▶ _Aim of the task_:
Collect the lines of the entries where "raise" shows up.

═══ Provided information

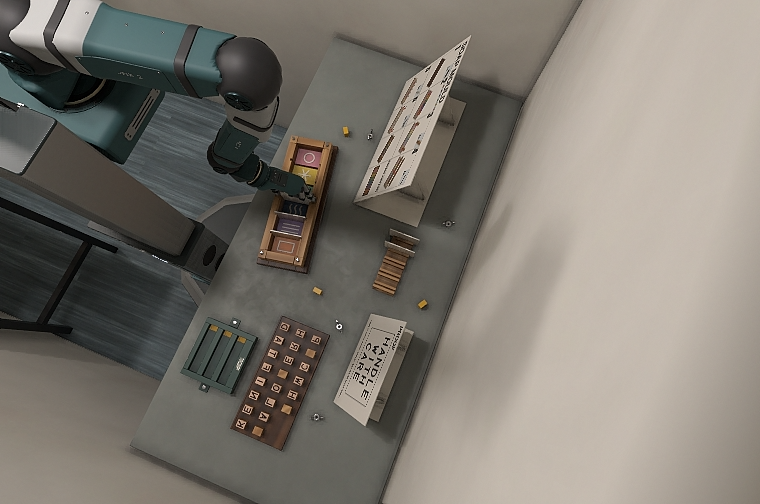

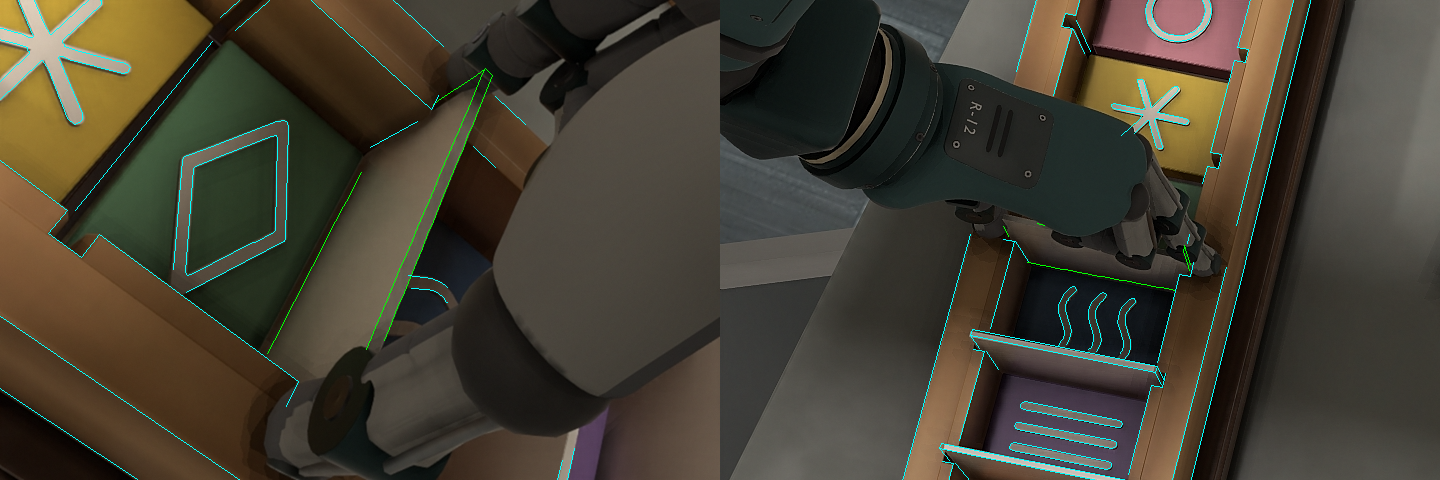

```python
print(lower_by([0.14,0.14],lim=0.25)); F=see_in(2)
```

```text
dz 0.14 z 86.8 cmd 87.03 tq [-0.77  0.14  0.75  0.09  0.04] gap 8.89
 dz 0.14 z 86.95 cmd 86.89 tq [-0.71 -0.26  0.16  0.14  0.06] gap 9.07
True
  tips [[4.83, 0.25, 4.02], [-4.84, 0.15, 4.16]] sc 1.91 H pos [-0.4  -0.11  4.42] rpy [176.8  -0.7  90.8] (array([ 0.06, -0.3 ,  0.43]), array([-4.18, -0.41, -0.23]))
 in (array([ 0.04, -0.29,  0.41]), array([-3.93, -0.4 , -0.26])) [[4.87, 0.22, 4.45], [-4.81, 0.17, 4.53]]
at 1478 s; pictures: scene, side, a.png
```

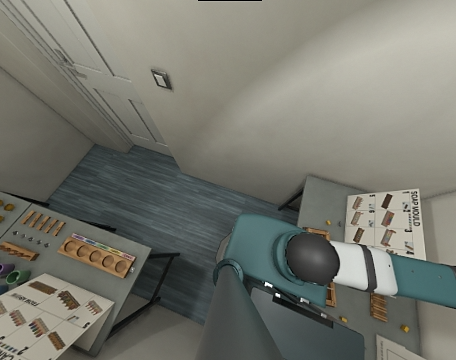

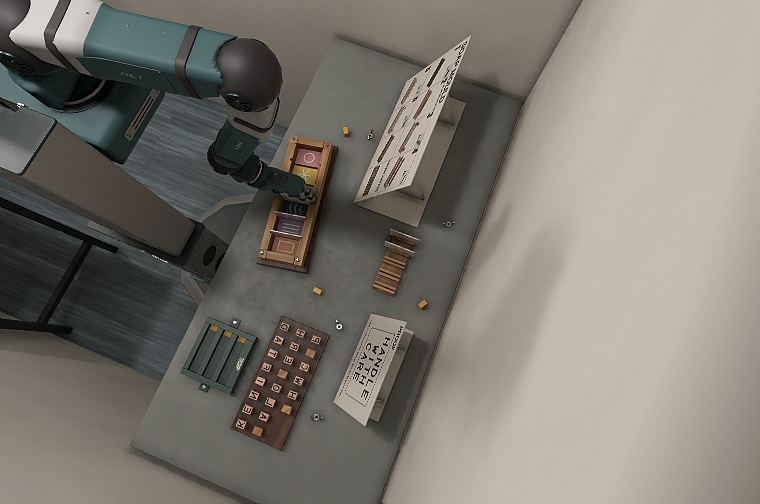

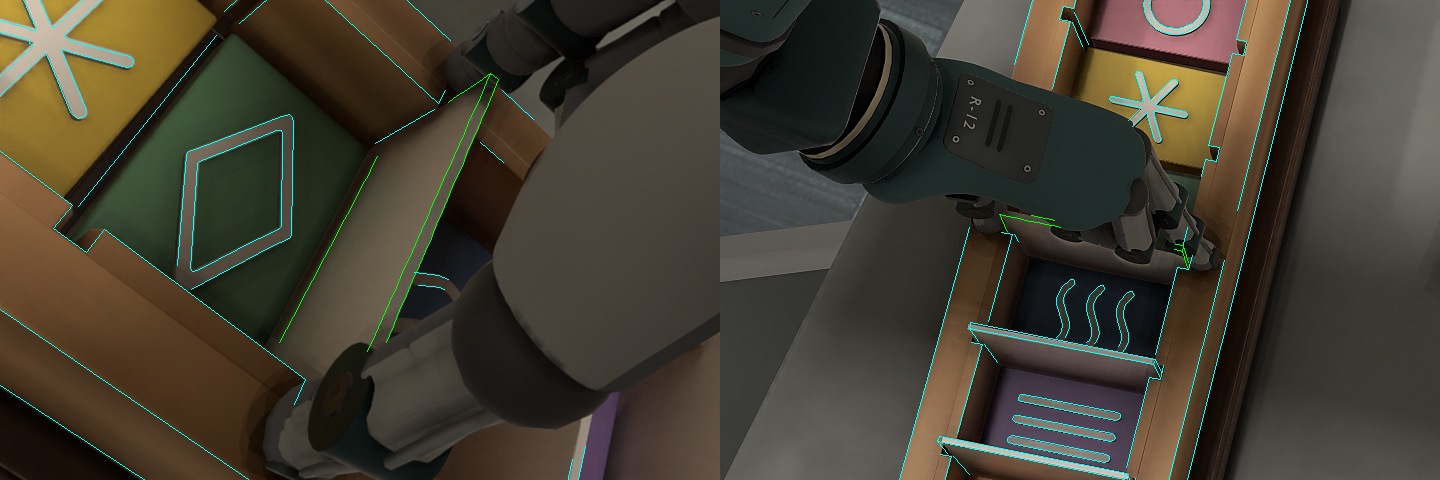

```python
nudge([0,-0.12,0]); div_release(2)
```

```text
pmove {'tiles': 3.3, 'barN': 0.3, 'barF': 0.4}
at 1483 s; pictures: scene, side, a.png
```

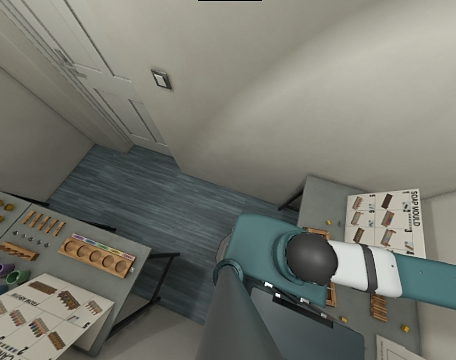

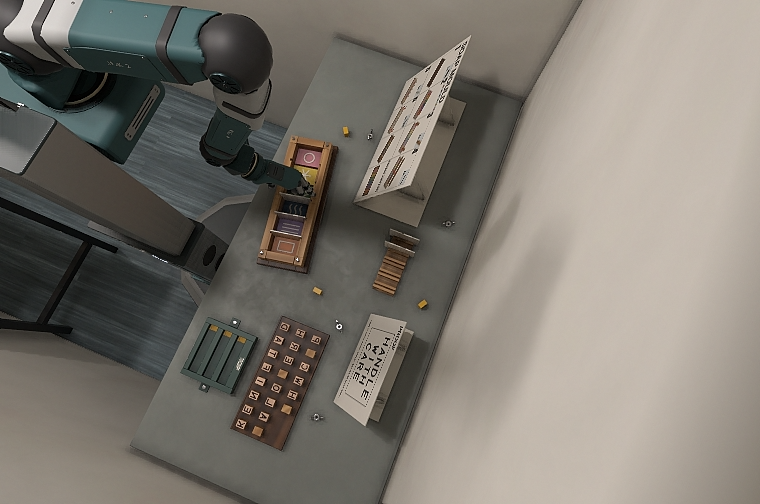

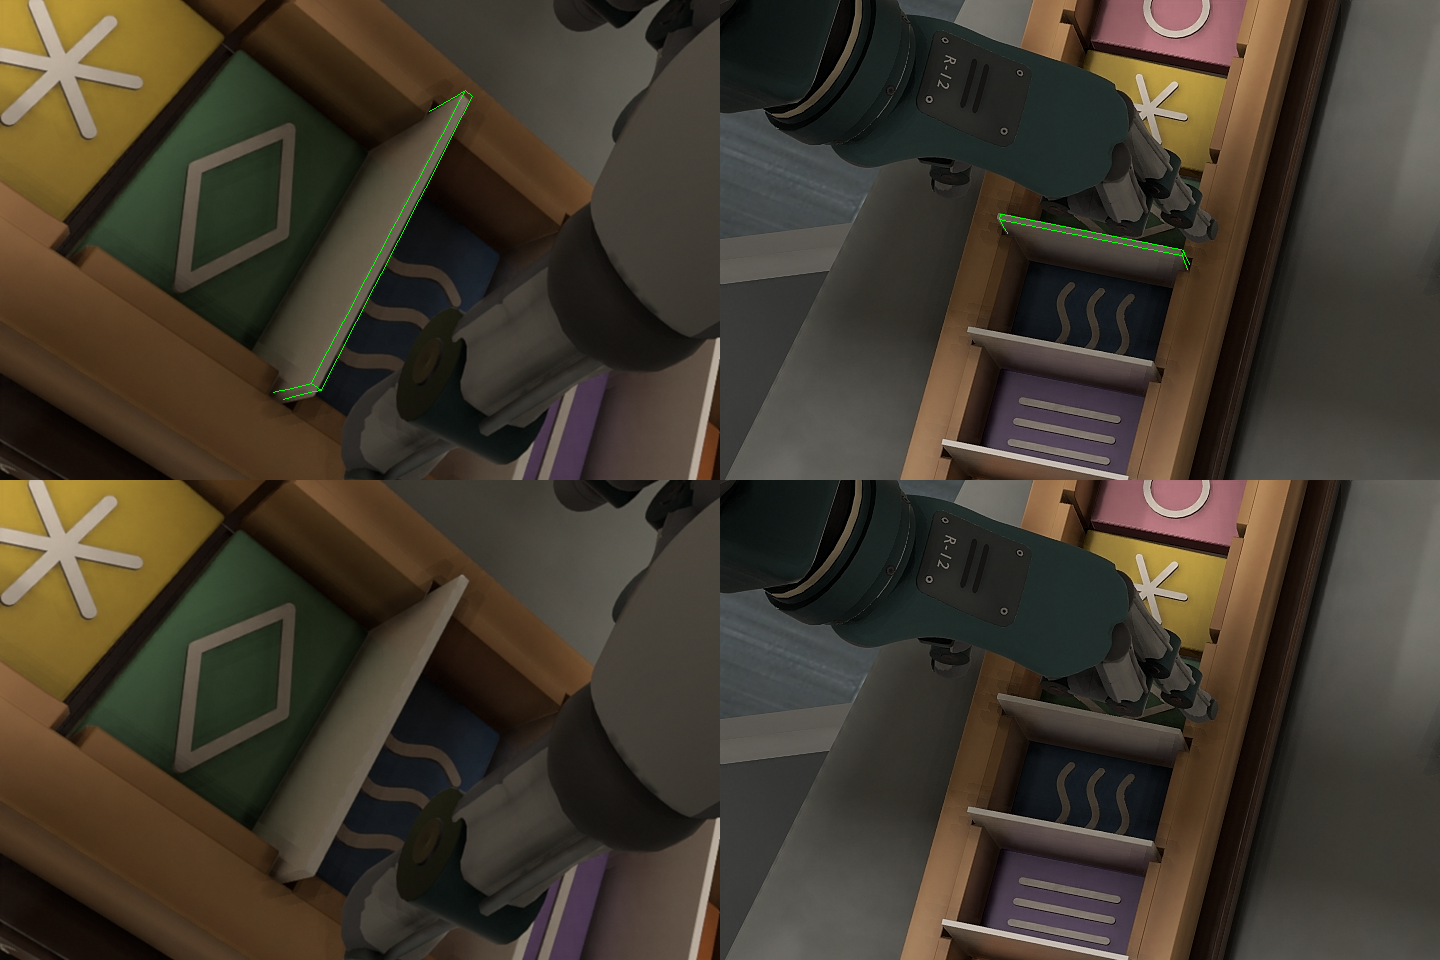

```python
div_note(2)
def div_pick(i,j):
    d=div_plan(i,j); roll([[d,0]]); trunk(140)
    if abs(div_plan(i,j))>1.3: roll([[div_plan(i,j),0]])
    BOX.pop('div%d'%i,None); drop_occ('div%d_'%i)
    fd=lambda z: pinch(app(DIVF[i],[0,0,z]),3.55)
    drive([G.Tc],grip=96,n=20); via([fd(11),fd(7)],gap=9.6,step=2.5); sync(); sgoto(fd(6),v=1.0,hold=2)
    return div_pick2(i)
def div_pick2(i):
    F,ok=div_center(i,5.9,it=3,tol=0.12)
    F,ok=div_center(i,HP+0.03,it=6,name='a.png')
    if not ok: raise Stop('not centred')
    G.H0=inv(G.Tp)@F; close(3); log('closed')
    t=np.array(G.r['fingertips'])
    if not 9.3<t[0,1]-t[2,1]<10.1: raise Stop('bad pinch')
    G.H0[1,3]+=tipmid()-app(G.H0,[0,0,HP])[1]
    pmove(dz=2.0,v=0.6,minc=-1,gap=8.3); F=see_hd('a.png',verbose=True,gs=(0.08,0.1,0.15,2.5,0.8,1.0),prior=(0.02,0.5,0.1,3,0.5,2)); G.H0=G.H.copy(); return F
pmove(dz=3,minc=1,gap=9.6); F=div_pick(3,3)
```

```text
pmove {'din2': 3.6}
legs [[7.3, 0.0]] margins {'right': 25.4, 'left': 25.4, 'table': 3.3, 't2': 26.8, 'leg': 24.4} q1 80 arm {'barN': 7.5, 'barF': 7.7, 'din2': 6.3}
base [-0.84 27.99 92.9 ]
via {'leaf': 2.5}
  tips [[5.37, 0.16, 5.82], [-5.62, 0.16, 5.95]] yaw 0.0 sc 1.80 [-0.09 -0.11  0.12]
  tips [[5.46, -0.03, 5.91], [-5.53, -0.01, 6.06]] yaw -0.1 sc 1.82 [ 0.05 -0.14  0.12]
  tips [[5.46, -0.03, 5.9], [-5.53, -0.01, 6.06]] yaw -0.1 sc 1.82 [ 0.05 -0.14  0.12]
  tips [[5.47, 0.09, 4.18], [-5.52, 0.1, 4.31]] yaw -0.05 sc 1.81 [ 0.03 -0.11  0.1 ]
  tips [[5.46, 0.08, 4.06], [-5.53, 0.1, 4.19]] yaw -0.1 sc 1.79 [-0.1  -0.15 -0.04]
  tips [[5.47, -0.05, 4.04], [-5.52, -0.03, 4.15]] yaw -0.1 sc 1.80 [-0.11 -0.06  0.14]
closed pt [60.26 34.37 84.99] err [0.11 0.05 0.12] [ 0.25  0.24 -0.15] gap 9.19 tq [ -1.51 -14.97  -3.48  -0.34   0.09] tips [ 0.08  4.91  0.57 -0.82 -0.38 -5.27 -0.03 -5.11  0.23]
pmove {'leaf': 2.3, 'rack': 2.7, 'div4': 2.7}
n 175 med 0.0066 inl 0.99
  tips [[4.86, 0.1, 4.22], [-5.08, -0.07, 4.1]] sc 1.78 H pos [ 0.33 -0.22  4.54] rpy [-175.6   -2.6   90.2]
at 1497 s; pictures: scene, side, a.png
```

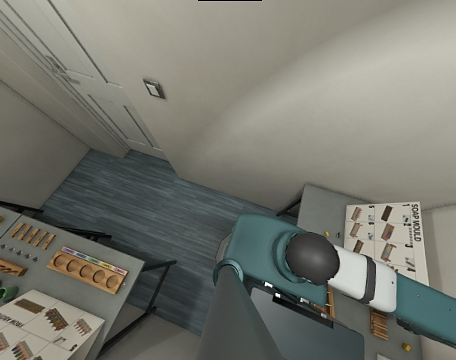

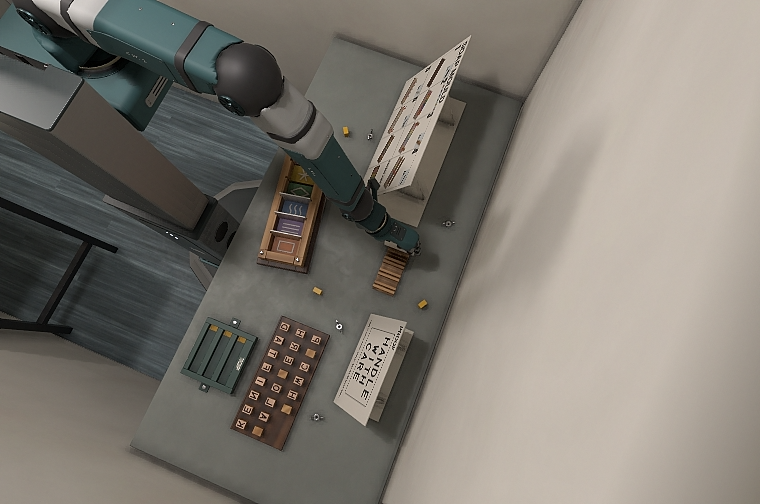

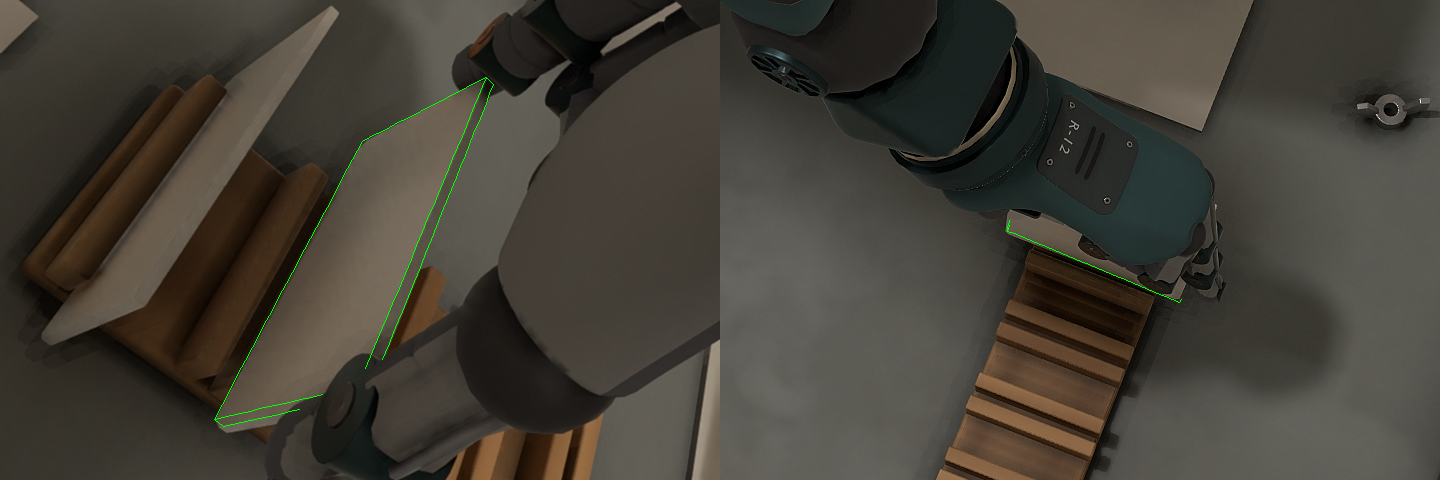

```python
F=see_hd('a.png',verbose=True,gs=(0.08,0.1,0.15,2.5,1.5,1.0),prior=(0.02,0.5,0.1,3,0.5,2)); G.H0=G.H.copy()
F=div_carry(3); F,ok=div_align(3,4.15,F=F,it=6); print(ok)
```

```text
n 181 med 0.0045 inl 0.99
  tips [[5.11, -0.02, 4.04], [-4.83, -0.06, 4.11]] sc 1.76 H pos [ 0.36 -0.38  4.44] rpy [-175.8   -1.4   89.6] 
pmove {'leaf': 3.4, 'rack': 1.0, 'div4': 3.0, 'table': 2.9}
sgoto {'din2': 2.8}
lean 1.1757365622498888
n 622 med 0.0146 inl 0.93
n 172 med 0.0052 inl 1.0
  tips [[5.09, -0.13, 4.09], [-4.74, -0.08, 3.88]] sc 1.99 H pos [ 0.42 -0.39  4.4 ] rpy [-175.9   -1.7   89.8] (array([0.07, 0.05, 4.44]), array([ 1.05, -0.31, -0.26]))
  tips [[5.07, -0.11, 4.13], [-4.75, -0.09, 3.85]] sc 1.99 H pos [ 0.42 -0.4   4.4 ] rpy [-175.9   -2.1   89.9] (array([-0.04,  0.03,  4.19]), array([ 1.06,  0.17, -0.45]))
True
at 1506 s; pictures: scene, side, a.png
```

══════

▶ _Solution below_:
    if not ok: raise Stop('not centred')
    if not 9.3<t[0,1]-t[2,1]<10.1: raise Stop('bad pinch')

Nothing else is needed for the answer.